INSURANCE JOURNAL
By Sonali Basak and Heather Perlberg
Nearly a decade ago, Imran Siddiqui helped engineer a shrewd maneuver for buyout mogul Leon Black’s Apollo Global Management LLC, one
that’s yielded many millions for the firm.
Then Siddiqui and Apollo parted ways — and the sparks are still flying. Money, betrayal, revenge: this breakup story has it all. Apollo has
accused Siddiqui of stealing trade secrets. Siddiqui has accused Apollo of scaring off his investors. The two sides have multiple lawsuits
pending.
The issue centers on the business that has become Apollo’s cash cow, Athene Holding Ltd. The legal tussle has emphasized just how lucrative
the insurance affiliate became for Apollo, and why Athene became the envy of the industry. Indeed, Apollo rivals Blackstone Group LP and
Carlyle Group LP have since built up their own bets on insurance.

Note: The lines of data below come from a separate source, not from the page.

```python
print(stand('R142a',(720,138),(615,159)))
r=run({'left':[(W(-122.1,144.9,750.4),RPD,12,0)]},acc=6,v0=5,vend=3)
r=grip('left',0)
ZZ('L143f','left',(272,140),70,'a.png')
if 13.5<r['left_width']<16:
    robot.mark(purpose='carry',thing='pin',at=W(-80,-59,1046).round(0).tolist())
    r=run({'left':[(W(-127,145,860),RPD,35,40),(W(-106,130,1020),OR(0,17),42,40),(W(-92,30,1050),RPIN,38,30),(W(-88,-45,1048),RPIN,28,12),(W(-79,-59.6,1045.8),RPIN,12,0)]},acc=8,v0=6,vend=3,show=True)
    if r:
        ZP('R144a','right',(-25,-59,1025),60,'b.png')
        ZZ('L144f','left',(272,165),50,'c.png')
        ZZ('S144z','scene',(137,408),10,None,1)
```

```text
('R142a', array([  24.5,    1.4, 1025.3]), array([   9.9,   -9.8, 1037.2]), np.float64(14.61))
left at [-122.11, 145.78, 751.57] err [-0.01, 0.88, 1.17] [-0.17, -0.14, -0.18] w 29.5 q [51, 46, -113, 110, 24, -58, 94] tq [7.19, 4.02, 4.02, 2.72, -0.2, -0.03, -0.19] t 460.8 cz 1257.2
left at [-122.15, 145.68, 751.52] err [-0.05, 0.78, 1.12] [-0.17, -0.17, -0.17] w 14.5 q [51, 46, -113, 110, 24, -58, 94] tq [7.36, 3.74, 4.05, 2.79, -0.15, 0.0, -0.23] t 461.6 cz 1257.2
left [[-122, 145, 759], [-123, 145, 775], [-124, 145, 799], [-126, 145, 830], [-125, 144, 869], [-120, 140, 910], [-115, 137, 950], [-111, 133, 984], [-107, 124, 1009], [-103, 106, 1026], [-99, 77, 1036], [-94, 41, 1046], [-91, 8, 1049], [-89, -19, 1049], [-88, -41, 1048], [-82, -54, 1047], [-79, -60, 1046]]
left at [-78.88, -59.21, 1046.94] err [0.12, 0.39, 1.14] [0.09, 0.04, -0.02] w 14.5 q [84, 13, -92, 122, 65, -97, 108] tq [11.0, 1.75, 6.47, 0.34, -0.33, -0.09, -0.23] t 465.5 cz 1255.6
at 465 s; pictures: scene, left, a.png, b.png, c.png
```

The bigger question is who ultimately bears the costs — and the risks — of this sort of insurance play. The Apollo-Athene strategy has been to
extract fees upon fees associated with annuities, which are typically sold to ordinary Americans. Rivals have criticized the payouts as exorbitant
and opaque: Apollo vehicles can reap as much as 70 basis points on the most hard-to-manage investments. But investors have benefited as well,
with the stock prices of both companies rising in the last few years.
About 25 percent of Apollo’s overall value is derived by Athene, according to Devin Ryan, an analyst for JMP Securities LLC in New York.
“That’s how important Athene is,” Ryan said. “And in the bigger picture, there’s still a tremendous growth opportunity given the size of the
insurance market and where Apollo is looking to go with the entity.”
Siddiqui’s partnership with Apollo began happily enough. He arrived there in 2008 after stints at Oakhill Capital Partners and Goldman Sachs
Group Inc. with an idea to build an insurance company and then collect fees from managing its funds.